Like with Zuckerberg, Twitter’s four founders turned down the offers and prepared their company to go public. Since its first shares sold in November 2013, Twitter’s market value has grown to roughly $24 billion.
Yelp Founder Turns Down $500 Million
The online review site grew quickly after its 2004 creation. From 2005 to 2006, the numbers of users increased from 12,000 to 100,000, and by the following year the site had 1 million user reviews.
In 2006, Yelp founder Jeremy Stoppelman turned down a $100 million offer from an unnamed company. In 2009, Google offered a $500 million buyout. Again, Stoppelman declined.
The company went public in March 2012. Since then, its market value has grown to $5 billion, 10 times the amount Google offered.
So, What Happens If You Get Approached About a Buyout?
The most important part of deciding whether or not to sell is to determine whether you’re ready to part with your business. Money aside, think about the outcome of the buyout. Will you feel relief or regret when you don’t have to go to the office every day?

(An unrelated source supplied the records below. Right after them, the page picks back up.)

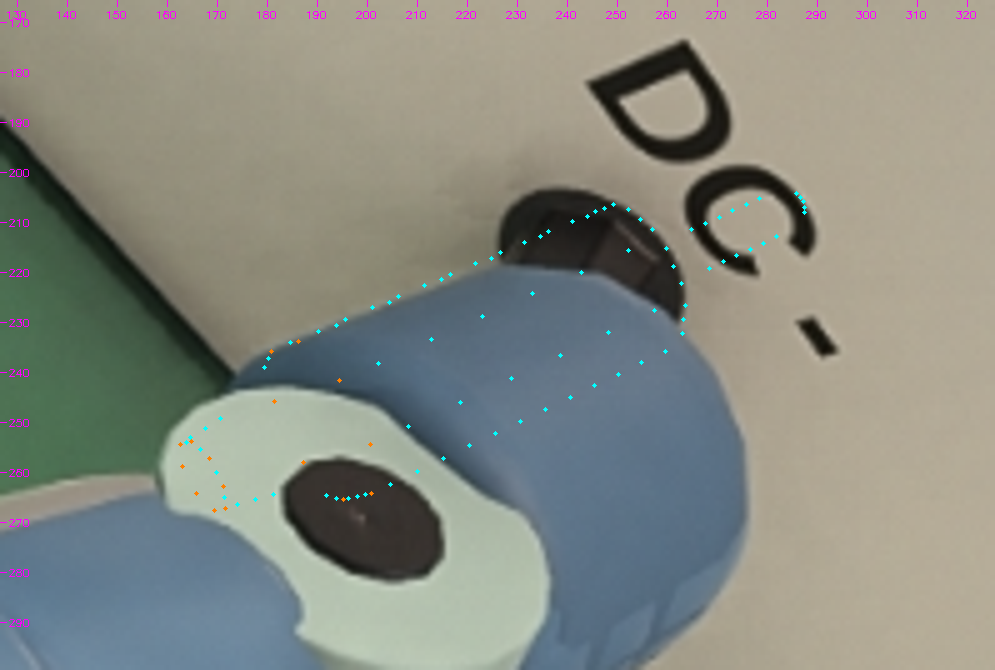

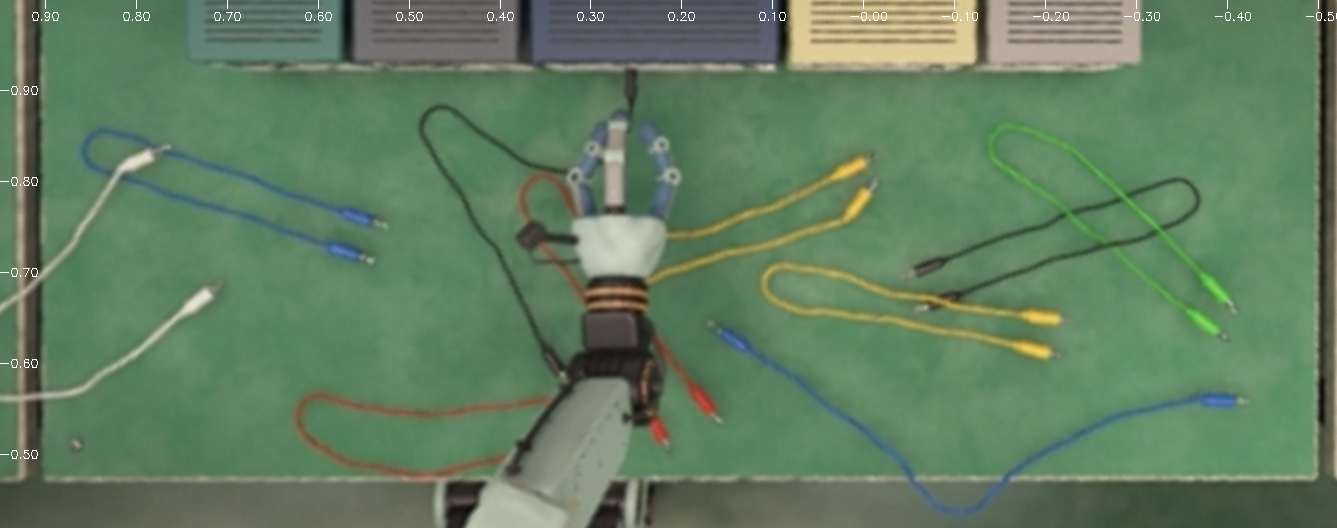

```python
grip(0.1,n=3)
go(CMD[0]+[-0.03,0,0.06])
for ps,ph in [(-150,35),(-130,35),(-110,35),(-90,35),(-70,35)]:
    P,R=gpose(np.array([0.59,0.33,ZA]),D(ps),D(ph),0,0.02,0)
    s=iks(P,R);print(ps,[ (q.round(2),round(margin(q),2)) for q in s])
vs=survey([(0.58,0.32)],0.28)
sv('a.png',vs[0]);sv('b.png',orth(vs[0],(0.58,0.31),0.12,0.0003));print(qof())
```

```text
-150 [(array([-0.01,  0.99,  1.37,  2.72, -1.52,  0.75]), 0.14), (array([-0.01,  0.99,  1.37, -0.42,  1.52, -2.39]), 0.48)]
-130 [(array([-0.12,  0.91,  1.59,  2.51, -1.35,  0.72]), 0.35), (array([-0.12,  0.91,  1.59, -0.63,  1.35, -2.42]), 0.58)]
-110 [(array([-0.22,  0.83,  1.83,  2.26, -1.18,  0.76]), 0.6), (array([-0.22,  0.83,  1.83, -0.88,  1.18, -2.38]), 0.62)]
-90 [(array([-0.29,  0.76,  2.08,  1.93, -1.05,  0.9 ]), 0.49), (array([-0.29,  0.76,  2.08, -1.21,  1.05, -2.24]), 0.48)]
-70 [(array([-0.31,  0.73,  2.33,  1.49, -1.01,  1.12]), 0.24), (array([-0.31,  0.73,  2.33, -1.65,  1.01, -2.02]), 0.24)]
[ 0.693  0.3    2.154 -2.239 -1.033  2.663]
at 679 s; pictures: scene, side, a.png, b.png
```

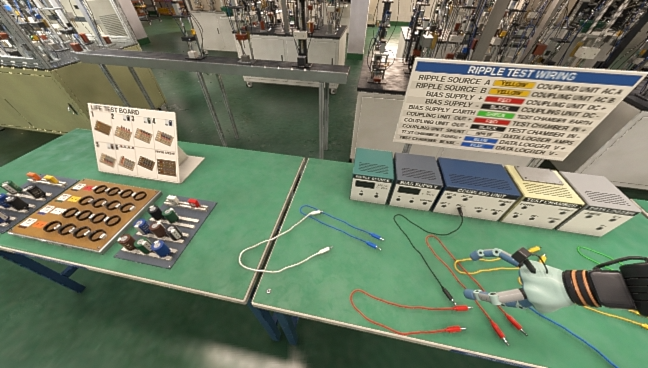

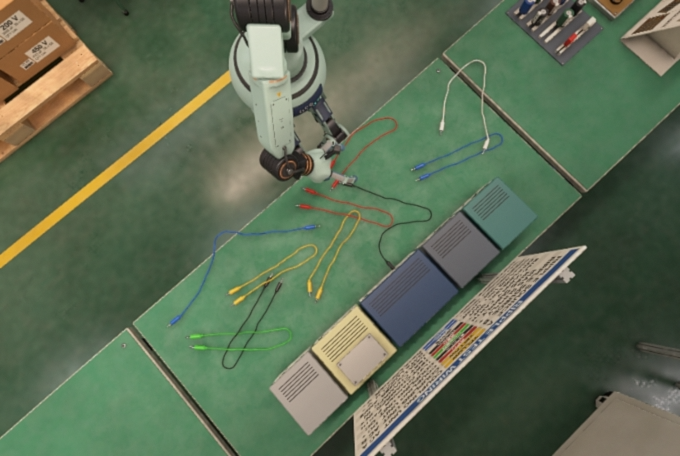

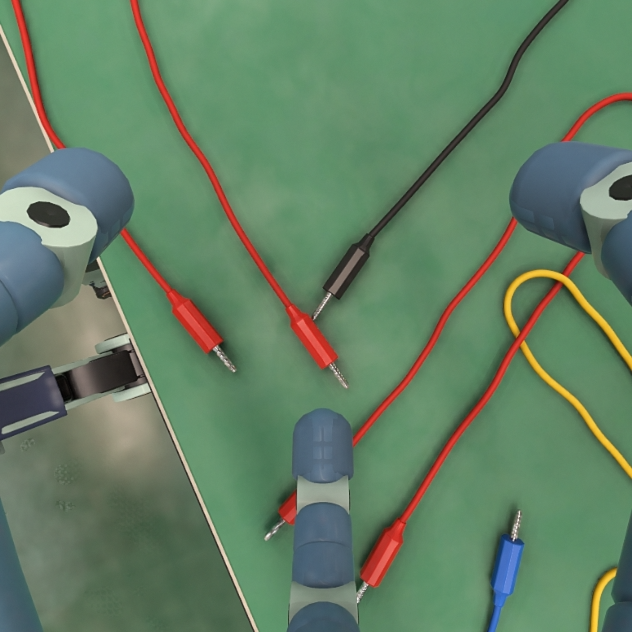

You should also think about the goals you made when you started the company and your original timeline. If you feel like you’ve accomplished everything and no longer have the opportunity to improve, a buyout might be your best option. But if, like the founders of Facebook, Twitter and Yelp, you think there’s more you can do, your best option might be to turn down the money.

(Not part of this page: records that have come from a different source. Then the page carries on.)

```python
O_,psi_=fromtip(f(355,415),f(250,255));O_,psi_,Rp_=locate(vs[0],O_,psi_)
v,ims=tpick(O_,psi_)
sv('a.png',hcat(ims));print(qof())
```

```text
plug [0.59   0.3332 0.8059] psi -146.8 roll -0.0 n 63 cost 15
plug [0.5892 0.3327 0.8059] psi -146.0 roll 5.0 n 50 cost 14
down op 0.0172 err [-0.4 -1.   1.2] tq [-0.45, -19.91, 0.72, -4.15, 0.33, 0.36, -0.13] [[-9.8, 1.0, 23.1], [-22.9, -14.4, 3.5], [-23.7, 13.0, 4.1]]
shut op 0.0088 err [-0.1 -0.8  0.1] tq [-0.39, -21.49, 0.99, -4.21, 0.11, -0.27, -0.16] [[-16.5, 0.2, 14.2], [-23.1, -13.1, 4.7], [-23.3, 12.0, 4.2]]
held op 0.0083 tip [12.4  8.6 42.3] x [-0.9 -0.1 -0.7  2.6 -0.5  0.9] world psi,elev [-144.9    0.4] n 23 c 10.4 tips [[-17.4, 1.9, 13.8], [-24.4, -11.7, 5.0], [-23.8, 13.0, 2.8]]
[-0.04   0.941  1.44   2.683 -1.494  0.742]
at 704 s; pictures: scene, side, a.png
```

If you decide that a buyout is best for you, there are several steps you must take before signing your business away.
First, make sure that all of your finances are in order. If you haven’t already, contact a lawyer to help you prepare documents dating back three years, including profit-and-loss statements, a complete inventory and balance sheets.
It’s also important to get your company appraised. Too many SMB owners over- or under-estimate their company’s value and end up disappointed after they sell.
Making the decision to sell your company won’t be easy. If you feel pressure to act one way or another, take some time to analyze what the best option is for your business. Only then will you be able to think clearly.
More Business articles from Business 2 Community:
- Customer Experience Is More Important Than Advertising (Infographic)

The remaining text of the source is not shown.